Tanaz Godiwalla is an acclaimed name in the Parsi community. Having inherited her parent’s catering business—Godiwalla Caterers—she helped build it to newer heights, and followed it up with another delicious venture, A Parsi Affair. On the sidelines of her first Parsi Bhonu pop-up outside Mumbai—at Chor Bizarre in Delhi recently—the noted caterer chats with Garima Sadhwani about the importance of authenticity in flavours, reinventing foods and traditions, and more
From Godiwalla Caterers to A Parsi Affair, what has your journey been like?

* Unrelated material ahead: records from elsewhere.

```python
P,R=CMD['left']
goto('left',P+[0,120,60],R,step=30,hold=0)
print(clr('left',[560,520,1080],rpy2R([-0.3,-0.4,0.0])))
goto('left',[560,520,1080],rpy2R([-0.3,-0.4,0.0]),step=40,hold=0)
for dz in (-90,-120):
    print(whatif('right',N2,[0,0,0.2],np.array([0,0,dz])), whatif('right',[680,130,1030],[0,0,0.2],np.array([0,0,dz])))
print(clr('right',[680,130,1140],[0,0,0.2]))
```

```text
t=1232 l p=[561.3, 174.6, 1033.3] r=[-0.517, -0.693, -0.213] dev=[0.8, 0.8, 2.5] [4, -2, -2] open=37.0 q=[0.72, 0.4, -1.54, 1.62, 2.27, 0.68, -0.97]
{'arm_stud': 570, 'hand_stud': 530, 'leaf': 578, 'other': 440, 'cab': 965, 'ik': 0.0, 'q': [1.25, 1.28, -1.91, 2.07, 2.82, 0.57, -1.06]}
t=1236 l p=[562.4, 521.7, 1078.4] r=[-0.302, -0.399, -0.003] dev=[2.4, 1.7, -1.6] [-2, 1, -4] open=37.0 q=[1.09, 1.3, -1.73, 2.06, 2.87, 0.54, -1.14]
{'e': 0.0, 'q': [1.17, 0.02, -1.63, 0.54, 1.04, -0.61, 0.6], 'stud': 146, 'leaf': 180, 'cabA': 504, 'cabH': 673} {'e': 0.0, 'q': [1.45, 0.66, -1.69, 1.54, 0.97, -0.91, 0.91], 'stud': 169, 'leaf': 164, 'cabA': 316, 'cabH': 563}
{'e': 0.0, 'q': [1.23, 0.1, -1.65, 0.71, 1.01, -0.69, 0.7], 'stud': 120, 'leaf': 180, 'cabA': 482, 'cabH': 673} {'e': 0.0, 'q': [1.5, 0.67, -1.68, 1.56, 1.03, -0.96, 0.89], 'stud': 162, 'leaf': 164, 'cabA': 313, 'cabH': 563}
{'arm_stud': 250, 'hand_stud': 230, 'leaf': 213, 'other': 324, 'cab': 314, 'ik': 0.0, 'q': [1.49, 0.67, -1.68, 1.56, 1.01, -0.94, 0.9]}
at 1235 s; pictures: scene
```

I took over my family’s catering business after my father passed away nearly 34 years ago. After that, there was no looking back for me. Around 2019, I decided to privatise my business to protect my key staff, streamline the business operations, and also branch out—into condiments and ready-to-cook gravies. Even within catering I have another arm for buffets, corporate catering, etc. It was a steep learning curve because as soon as I privatised, Covid hit in 2020, and obviously, the whole industry suffered. The one good thing was I managed to pay and retain my staff through that tough period. It has taught me to be the conductor of an orchestra, which has teams, and each team has a specific role. This organisation within my business has surely made the business move with the times.
In the past few years, we’ve seen a trend of revival of traditional cuisines. Could you tell us about how the Parsi community is keeping its authentic food alive?
Parsis are an extremely small community with age-old traditions and recipes passed down from generations to generations. We, as a community, are very proud to display our food and open the doors for people to experience our traditional flavours.
Being a small community, we are even more protective of keeping the authenticity of our culture and flavours alive, which is a large part of my culinary journey, by not deviating from the age-old recipes and opening them up to an even wider society.
The Parsi food eateries in Mumbai have been a part of the city’s fabric since time immemorial. Tell us about the connection between your identity, your food, and the city.
I was born and brought up in Mumbai. Having the garam garam (piping hot) bun maska with chai or kheema pav in a very non-frills Parsi café with the most authentic flavours; or having the freshly prepared chicken crust patties in a cafe close to St Xavier’s College hugely influenced my taste buds, apart from the food my parents (who were caterers) prepared.
The main connection between these memories and my identity is that certain tastes and flavours stick in your head, the aroma of these dishes stays with you. At these places, where the portions were always generous, the food always did the talking.
All these years, have you been treading the traditional path, or reinventing your dishes as times change?
When times change, one has to move with them. I always keep the core dishes and flavours intact in my food—the way the dishes are traditionally meant to be. But I reinvent dishes, and introduce new dishes and appetisers all the time. One has to do that as people and their palates evolve. It is important to move with the times but keeping the core traditional flavours at the centre of it all is equally crucial.
Do you plan on bringing A Parsi Affair to Delhi as well?
I would love to bring A Parsi Affair to Delhi at some point, but there are no concrete plans yet. That said, sharing Parsi flavours with more people is something I’m always excited about, and I hope to make it happen in the future.